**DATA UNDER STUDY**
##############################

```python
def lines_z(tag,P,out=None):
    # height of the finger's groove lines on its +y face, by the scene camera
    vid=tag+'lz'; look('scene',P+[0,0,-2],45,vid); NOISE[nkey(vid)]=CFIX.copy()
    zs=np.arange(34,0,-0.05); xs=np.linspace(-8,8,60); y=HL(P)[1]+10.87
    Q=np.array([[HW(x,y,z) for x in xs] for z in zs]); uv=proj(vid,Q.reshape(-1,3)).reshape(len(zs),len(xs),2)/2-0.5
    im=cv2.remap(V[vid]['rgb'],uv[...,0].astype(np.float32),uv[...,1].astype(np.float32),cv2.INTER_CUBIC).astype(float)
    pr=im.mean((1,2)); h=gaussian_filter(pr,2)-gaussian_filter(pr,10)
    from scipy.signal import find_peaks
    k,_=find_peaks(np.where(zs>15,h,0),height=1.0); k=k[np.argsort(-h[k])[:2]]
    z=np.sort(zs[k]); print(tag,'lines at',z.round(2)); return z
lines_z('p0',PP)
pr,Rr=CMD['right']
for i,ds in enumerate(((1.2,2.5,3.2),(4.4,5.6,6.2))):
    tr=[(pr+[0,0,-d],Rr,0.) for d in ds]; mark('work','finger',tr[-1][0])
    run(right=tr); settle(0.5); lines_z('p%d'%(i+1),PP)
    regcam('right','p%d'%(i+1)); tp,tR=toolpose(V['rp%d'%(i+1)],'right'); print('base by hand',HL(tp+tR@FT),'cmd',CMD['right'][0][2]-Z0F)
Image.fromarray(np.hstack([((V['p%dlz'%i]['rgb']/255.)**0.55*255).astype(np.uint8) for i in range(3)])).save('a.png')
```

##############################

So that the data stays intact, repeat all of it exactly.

```python
def lines_z(tag,P,out=None):
    # height of the finger's groove lines on its +y face, by the scene camera
    vid=tag+'lz'; look('scene',P+[0,0,-2],45,vid); NOISE[nkey(vid)]=CFIX.copy()
    zs=np.arange(34,0,-0.05); xs=np.linspace(-8,8,60); y=HL(P)[1]+10.87
    Q=np.array([[HW(x,y,z) for x in xs] for z in zs]); uv=proj(vid,Q.reshape(-1,3)).reshape(len(zs),len(xs),2)/2-0.5
    im=cv2.remap(V[vid]['rgb'],uv[...,0].astype(np.float32),uv[...,1].astype(np.float32),cv2.INTER_CUBIC).astype(float)
    pr=im.mean((1,2)); h=gaussian_filter(pr,2)-gaussian_filter(pr,10)
    from scipy.signal import find_peaks
    k,_=find_peaks(np.where(zs>15,h,0),height=1.0); k=k[np.argsort(-h[k])[:2]]
    z=np.sort(zs[k]); print(tag,'lines at',z.round(2)); return z
lines_z('p0',PP)
pr,Rr=CMD['right']
for i,ds in enumerate(((1.2,2.5,3.2),(4.4,5.6,6.2))):
    tr=[(pr+[0,0,-d],Rr,0.) for d in ds]; mark('work','finger',tr[-1][0])
    run(right=tr); settle(0.5); lines_z('p%d'%(i+1),PP)
    regcam('right','p%d'%(i+1)); tp,tR=toolpose(V['rp%d'%(i+1)],'right'); print('base by hand',HL(tp+tR@FT),'cmd',CMD['right'][0][2]-Z0F)
Image.fromarray(np.hstack([((V['p%dlz'%i]['rgb']/255.)**0.55*255).astype(np.uint8) for i in range(3)])).save('a.png')
```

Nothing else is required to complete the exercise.